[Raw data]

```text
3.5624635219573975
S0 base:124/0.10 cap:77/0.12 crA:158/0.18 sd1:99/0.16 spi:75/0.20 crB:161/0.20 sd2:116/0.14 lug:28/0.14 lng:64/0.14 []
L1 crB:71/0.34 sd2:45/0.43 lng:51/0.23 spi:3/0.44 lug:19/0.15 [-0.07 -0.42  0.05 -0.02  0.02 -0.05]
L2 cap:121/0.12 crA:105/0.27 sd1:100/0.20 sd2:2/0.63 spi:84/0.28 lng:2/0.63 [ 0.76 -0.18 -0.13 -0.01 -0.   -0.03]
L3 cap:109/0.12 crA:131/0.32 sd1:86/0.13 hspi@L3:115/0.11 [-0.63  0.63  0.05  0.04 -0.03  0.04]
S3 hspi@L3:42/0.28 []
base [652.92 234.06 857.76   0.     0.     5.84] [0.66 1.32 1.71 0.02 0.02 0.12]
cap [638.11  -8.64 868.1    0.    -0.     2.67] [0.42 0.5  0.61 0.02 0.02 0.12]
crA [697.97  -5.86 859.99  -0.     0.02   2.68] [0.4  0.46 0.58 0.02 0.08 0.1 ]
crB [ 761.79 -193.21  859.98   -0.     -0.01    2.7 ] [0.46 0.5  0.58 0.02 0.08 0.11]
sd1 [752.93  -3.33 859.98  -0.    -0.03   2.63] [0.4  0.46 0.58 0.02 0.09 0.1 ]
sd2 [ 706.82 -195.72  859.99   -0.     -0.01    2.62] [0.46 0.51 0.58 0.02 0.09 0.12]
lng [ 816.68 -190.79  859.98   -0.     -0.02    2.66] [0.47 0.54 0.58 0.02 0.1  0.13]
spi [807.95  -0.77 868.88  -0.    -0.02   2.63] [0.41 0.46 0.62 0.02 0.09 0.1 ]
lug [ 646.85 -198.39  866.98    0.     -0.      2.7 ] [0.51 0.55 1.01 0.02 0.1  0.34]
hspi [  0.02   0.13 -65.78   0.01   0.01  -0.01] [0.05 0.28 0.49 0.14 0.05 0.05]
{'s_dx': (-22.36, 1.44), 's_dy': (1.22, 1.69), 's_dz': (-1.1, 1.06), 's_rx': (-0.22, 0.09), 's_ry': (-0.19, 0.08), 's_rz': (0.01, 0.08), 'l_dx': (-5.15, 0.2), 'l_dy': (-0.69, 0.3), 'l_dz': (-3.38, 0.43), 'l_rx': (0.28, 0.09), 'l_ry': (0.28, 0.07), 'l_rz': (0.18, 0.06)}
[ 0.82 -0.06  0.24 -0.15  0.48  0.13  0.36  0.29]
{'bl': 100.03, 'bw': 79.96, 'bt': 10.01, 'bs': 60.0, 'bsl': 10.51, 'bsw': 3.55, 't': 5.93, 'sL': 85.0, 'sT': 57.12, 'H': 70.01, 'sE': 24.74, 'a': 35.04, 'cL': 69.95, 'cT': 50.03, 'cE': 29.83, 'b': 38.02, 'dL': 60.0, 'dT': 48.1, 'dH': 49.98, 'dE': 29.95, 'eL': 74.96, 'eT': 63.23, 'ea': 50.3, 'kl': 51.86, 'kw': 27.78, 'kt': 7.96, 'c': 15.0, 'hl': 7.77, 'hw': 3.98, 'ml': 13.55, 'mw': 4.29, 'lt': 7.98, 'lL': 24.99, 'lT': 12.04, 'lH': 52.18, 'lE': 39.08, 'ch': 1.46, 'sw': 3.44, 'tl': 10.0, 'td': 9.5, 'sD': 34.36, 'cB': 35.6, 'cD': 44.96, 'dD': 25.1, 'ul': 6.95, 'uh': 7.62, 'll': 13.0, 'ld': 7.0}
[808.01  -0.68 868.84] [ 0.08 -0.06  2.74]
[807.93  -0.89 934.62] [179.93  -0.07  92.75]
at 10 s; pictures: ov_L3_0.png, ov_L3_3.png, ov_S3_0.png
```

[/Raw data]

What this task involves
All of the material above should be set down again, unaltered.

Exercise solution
```text
3.5624635219573975
S0 base:124/0.10 cap:77/0.12 crA:158/0.18 sd1:99/0.16 spi:75/0.20 crB:161/0.20 sd2:116/0.14 lug:28/0.14 lng:64/0.14 []
L1 crB:71/0.34 sd2:45/0.43 lng:51/0.23 spi:3/0.44 lug:19/0.15 [-0.07 -0.42  0.05 -0.02  0.02 -0.05]
L2 cap:121/0.12 crA:105/0.27 sd1:100/0.20 sd2:2/0.63 spi:84/0.28 lng:2/0.63 [ 0.76 -0.18 -0.13 -0.01 -0.   -0.03]
L3 cap:109/0.12 crA:131/0.32 sd1:86/0.13 hspi@L3:115/0.11 [-0.63  0.63  0.05  0.04 -0.03  0.04]
S3 hspi@L3:42/0.28 []
base [652.92 234.06 857.76   0.     0.     5.84] [0.66 1.32 1.71 0.02 0.02 0.12]
cap [638.11  -8.64 868.1    0.    -0.     2.67] [0.42 0.5  0.61 0.02 0.02 0.12]
crA [697.97  -5.86 859.99  -0.     0.02   2.68] [0.4  0.46 0.58 0.02 0.08 0.1 ]
crB [ 761.79 -193.21  859.98   -0.     -0.01    2.7 ] [0.46 0.5  0.58 0.02 0.08 0.11]
sd1 [752.93  -3.33 859.98  -0.    -0.03   2.63] [0.4  0.46 0.58 0.02 0.09 0.1 ]
sd2 [ 706.82 -195.72  859.99   -0.     -0.01    2.62] [0.46 0.51 0.58 0.02 0.09 0.12]
lng [ 816.68 -190.79  859.98   -0.     -0.02    2.66] [0.47 0.54 0.58 0.02 0.1  0.13]
spi [807.95  -0.77 868.88  -0.    -0.02   2.63] [0.41 0.46 0.62 0.02 0.09 0.1 ]
lug [ 646.85 -198.39  866.98    0.     -0.      2.7 ] [0.51 0.55 1.01 0.02 0.1  0.34]
hspi [  0.02   0.13 -65.78   0.01   0.01  -0.01] [0.05 0.28 0.49 0.14 0.05 0.05]
{'s_dx': (-22.36, 1.44), 's_dy': (1.22, 1.69), 's_dz': (-1.1, 1.06), 's_rx': (-0.22, 0.09), 's_ry': (-0.19, 0.08), 's_rz': (0.01, 0.08), 'l_dx': (-5.15, 0.2), 'l_dy': (-0.69, 0.3), 'l_dz': (-3.38, 0.43), 'l_rx': (0.28, 0.09), 'l_ry': (0.28, 0.07), 'l_rz': (0.18, 0.06)}
[ 0.82 -0.06  0.24 -0.15  0.48  0.13  0.36  0.29]
{'bl': 100.03, 'bw': 79.96, 'bt': 10.01, 'bs': 60.0, 'bsl': 10.51, 'bsw': 3.55, 't': 5.93, 'sL': 85.0, 'sT': 57.12, 'H': 70.01, 'sE': 24.74, 'a': 35.04, 'cL': 69.95, 'cT': 50.03, 'cE': 29.83, 'b': 38.02, 'dL': 60.0, 'dT': 48.1, 'dH': 49.98, 'dE': 29.95, 'eL': 74.96, 'eT': 63.23, 'ea': 50.3, 'kl': 51.86, 'kw': 27.78, 'kt': 7.96, 'c': 15.0, 'hl': 7.77, 'hw': 3.98, 'ml': 13.55, 'mw': 4.29, 'lt': 7.98, 'lL': 24.99, 'lT': 12.04, 'lH': 52.18, 'lE': 39.08, 'ch': 1.46, 'sw': 3.44, 'tl': 10.0, 'td': 9.5, 'sD': 34.36, 'cB': 35.6, 'cD': 44.96, 'dD': 25.1, 'ul': 6.95, 'uh': 7.62, 'll': 13.0, 'ld': 7.0}
[808.01  -0.68 868.84] [ 0.08 -0.06  2.74]
[807.93  -0.89 934.62] [179.93  -0.07  92.75]
at 10 s; pictures: ov_L3_0.png, ov_L3_3.png, ov_S3_0.png
```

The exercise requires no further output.